Q:歯ぐき下がりの手術をしても後戻りになることはありますか?
A:後戻りする場合もあります。
歯ぐきの移植後の治癒形態の多くは上皮性付着(上皮細胞同士による結合様式)になるので結合組織性付着(歯根膜が歯のセメント質に封入している結合様式)に比べると結合の強さは劣りますが、歯ぐきに炎症がない状態を保つことができれば上皮性付着でも頑丈な歯ぐきになります。
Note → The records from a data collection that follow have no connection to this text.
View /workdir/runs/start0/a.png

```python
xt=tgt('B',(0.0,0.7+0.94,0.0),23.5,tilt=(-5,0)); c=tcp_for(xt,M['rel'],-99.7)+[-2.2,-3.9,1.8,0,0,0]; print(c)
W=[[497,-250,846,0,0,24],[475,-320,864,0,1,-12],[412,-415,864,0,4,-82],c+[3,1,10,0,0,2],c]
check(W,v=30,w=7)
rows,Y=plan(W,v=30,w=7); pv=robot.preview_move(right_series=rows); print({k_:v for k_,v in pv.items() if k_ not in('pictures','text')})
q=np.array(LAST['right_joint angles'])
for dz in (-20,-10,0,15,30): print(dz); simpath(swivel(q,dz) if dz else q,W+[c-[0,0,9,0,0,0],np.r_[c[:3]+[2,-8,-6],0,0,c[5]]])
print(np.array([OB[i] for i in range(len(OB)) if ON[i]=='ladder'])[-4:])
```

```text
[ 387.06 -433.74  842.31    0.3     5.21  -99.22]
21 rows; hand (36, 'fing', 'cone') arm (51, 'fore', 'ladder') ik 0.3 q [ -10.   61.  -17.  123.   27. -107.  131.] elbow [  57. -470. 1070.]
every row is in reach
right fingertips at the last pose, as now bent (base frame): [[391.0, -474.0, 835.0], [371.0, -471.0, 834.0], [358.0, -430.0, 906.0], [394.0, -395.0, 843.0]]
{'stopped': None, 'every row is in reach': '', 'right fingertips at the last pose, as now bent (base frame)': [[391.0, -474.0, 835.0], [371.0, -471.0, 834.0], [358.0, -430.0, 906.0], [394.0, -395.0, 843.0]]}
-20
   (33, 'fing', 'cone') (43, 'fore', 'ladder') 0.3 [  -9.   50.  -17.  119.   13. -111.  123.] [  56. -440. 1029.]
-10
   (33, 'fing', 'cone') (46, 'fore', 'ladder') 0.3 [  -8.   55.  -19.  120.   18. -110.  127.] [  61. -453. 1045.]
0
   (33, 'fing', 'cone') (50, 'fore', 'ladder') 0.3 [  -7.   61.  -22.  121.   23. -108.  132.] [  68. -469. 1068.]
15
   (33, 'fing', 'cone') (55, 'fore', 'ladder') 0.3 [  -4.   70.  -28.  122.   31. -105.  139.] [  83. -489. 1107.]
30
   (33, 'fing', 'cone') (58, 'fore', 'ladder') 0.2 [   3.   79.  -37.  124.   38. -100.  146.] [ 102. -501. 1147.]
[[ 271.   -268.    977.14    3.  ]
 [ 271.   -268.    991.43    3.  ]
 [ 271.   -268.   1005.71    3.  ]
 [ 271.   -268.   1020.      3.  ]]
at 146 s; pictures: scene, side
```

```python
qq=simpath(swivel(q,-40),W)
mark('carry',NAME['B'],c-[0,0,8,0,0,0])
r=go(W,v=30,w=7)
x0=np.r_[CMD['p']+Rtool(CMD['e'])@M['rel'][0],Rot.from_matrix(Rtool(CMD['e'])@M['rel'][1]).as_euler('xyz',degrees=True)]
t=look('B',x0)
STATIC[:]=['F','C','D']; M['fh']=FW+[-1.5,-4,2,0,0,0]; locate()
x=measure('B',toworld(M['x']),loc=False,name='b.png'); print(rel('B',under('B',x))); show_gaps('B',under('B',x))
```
さらに歯ぐきの厚みも増しているので血流の改善にも繋がり、後戻りはしにくくなります。逆に歯ぐきに炎症を起こしてしまうと後戻りが起きてしまう可能性が高くなります。
手術前・後の歯ぐきに炎症がないことが後戻りを起こさないポイントです。
Q:歯ぐきの再生手術などの技術はどのように習得しましたか?
A:日本有数の開業医の元で習得しました。
大学を卒業後に日本でも高名な開業医に師事し、そこで勤務しながら海外の著名な先生(P.Cortelliniなど)のセミナーを受講し経験を積みました。
現在も卒後研修機関である5-D Japanというスタディグループに所属し、最新の論文を読みながら技術の研鑽を続けています。